Báo Khoa học và Đời sống•14/05/2026
Schaeffler AG made a big splash at Hannover Messe 2026 by announcing plans to supply robotic actuators to Hexagon Robotics and deploy up to 1,000 AEON humanoid robots in its factories, kicking off an ambitious global standardization of the "heart" of humanoid robots. Beyond simply selling mechanical components, Schaeffler aims to transform articulated actuators into standard modules, similar to gearboxes or braking systems in the automotive industry. This will allow future robots to be easily repaired, replaced, and upgraded at significantly lower costs.

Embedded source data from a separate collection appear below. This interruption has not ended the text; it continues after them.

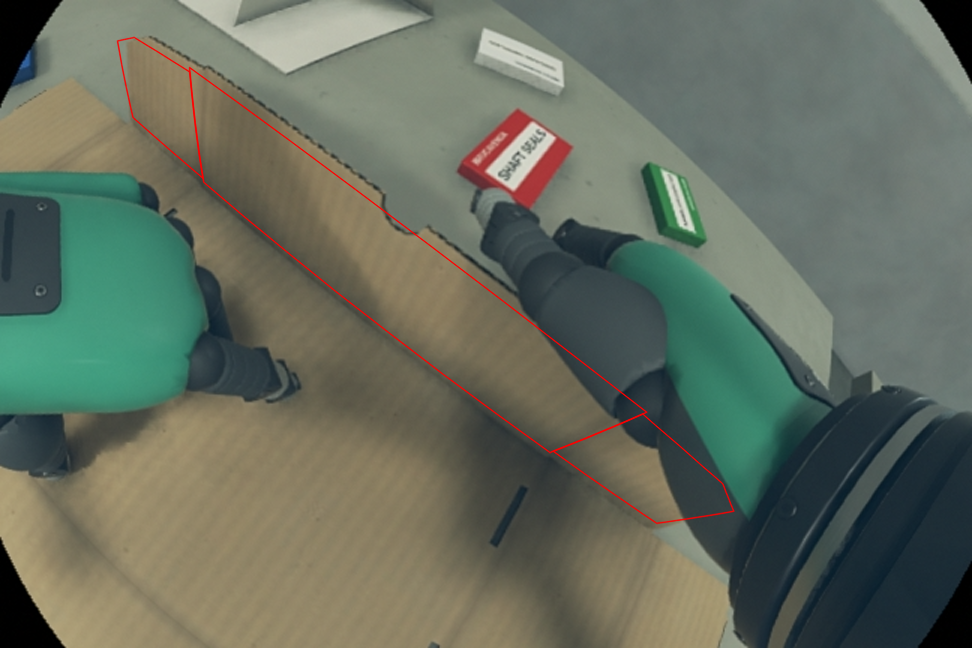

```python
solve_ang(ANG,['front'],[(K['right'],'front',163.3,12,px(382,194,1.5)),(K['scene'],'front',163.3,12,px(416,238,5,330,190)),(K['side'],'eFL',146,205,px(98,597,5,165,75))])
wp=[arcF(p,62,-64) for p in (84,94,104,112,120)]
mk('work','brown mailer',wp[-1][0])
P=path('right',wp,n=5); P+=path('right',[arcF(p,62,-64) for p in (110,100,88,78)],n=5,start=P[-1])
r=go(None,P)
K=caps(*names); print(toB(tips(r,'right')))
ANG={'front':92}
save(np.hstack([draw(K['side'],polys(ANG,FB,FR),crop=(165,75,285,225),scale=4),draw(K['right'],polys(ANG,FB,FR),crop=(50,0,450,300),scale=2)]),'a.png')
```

The German company's unique strategy lies in transforming its own factory system into a "living laboratory," where 1,000 AEON robots will operate continuously for Schaeffler to collect data on the durability, performance, and stability of the drive systems in a real-world industrial production environment.
According to experts, the drive system currently accounts for nearly 40% of the material value of humanoid robots and acts as both the muscular and skeletal systems, determining the precise and flexible movement capabilities as well as the operational lifespan of the robot in modern production lines.

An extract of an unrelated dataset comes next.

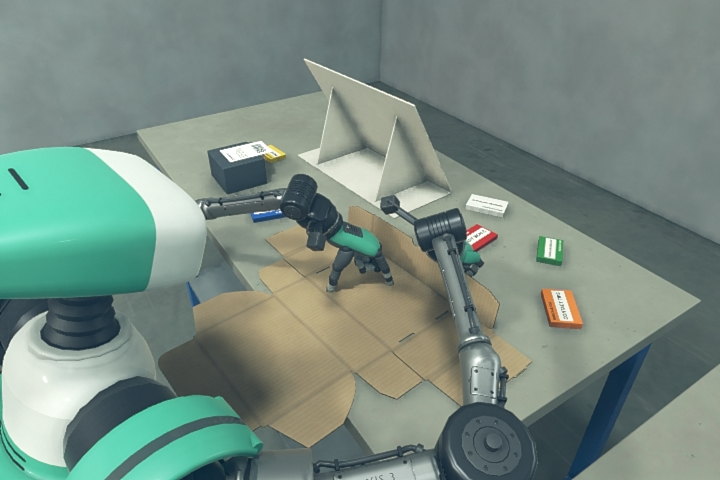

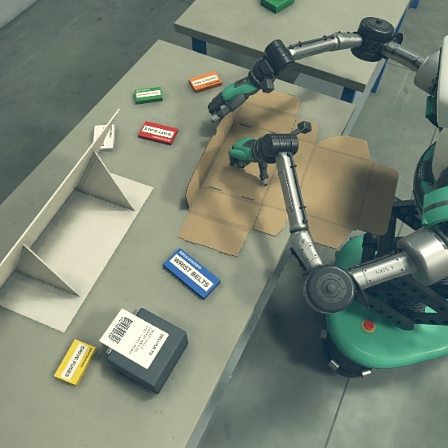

Schaeffler is placing a big bet on integrating motors, gear reducers, encoder sensors, and control systems into a single module to reduce engineering fragmentation, hoping to make its components a common standard in the same way Intel chips once dominated the personal computer market. However, the German conglomerate's ambitions are facing immense pressure from China, where companies like Leaderdrive and Kinco possess the advantage of a massive supply chain, along with the ability to produce at low cost and scale up extremely quickly in the global humanoid robot race. While Tesla pursued a strategy of developing the entire Optimus robot in-house using a "vertical integration" model, Schaeffler chose a path of component specialization with the goal of making robot hardware a mainstream product, where cost, maintainability, and durability would be more important than flashy technological displays.
Observers suggest that if Schaeffler succeeds, the future of humanoid robotics could operate similarly to the modern automotive industry, where factories only need to replace individual component modules instead of entire systems, opening up a new competition between Tesla-style closed-loop robotics and the standardized robotics ecosystem led by European industrial corporations.